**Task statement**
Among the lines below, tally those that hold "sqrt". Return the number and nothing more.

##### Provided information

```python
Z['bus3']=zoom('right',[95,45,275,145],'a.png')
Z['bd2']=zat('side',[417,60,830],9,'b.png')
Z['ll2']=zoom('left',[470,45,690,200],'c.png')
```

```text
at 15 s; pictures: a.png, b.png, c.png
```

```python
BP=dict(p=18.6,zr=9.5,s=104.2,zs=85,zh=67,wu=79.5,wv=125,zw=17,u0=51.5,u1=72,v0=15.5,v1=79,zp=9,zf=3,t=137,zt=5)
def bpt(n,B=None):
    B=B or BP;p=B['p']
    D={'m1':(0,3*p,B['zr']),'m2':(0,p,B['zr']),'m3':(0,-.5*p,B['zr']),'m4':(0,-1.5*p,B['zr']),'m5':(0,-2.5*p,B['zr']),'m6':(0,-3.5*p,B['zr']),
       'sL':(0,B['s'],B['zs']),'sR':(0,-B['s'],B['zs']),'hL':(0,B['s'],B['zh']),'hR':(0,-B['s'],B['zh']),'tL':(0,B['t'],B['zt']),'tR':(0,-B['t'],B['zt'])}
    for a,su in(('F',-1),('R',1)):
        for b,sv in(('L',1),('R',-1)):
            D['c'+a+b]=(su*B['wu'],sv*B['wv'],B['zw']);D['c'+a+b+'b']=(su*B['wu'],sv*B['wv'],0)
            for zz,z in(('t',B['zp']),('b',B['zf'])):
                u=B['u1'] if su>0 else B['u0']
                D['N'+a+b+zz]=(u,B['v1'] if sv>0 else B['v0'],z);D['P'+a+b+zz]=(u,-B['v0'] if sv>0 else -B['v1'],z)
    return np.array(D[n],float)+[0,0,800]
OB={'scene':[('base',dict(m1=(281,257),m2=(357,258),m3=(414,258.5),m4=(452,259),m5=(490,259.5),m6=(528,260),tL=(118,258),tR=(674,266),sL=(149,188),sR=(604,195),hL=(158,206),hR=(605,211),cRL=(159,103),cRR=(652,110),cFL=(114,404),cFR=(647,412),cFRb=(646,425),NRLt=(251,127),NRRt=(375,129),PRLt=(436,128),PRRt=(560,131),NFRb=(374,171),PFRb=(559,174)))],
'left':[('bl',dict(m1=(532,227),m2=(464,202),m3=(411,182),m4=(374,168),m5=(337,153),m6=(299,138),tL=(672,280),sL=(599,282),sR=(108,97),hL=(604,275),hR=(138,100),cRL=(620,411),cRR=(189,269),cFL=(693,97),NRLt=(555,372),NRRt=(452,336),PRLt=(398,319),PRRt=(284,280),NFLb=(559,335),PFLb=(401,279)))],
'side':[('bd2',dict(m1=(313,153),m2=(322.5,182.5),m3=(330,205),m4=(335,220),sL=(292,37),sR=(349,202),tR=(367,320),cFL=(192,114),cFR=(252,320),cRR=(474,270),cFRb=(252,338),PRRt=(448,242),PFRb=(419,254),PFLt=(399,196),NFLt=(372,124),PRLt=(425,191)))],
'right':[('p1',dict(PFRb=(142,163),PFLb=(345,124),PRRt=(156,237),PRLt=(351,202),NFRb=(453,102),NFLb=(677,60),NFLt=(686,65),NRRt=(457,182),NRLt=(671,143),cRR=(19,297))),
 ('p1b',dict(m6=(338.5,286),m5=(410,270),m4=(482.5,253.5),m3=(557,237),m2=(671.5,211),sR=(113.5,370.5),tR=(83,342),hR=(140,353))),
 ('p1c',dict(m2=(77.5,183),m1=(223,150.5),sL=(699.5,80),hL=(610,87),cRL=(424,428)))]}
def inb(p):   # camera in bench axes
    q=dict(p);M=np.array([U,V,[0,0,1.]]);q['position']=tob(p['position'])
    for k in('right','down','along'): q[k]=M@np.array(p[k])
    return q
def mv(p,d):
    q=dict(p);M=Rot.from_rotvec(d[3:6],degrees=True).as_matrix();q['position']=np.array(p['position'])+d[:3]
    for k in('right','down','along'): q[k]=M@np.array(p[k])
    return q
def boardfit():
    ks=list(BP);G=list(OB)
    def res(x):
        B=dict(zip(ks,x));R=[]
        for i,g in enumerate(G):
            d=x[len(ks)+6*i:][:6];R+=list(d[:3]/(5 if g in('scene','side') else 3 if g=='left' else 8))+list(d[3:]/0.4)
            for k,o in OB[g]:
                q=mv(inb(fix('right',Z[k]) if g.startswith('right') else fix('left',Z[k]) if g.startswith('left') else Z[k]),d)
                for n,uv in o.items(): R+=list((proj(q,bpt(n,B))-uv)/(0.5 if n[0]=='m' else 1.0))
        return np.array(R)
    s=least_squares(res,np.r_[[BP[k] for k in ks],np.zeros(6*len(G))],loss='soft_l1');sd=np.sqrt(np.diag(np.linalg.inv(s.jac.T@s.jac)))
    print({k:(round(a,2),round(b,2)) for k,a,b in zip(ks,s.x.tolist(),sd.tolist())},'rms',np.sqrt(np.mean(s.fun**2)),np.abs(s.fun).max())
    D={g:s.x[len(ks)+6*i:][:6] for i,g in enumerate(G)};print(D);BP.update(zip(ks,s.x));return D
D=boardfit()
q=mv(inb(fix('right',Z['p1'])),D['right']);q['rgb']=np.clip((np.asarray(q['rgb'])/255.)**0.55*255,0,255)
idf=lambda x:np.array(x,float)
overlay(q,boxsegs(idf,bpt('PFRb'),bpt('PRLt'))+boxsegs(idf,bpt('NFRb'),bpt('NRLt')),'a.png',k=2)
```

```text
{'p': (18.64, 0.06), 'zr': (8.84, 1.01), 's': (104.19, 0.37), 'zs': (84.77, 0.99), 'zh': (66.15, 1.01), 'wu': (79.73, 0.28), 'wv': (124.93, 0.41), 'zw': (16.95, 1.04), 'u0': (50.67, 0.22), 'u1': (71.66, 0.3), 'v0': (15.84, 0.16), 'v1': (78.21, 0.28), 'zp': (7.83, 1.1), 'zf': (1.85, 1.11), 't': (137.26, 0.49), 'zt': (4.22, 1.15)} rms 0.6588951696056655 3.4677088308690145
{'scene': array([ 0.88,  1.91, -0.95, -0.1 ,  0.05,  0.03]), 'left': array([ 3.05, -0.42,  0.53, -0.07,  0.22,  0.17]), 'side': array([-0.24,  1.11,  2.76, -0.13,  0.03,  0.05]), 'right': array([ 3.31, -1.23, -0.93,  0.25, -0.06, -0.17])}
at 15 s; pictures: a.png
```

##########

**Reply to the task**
2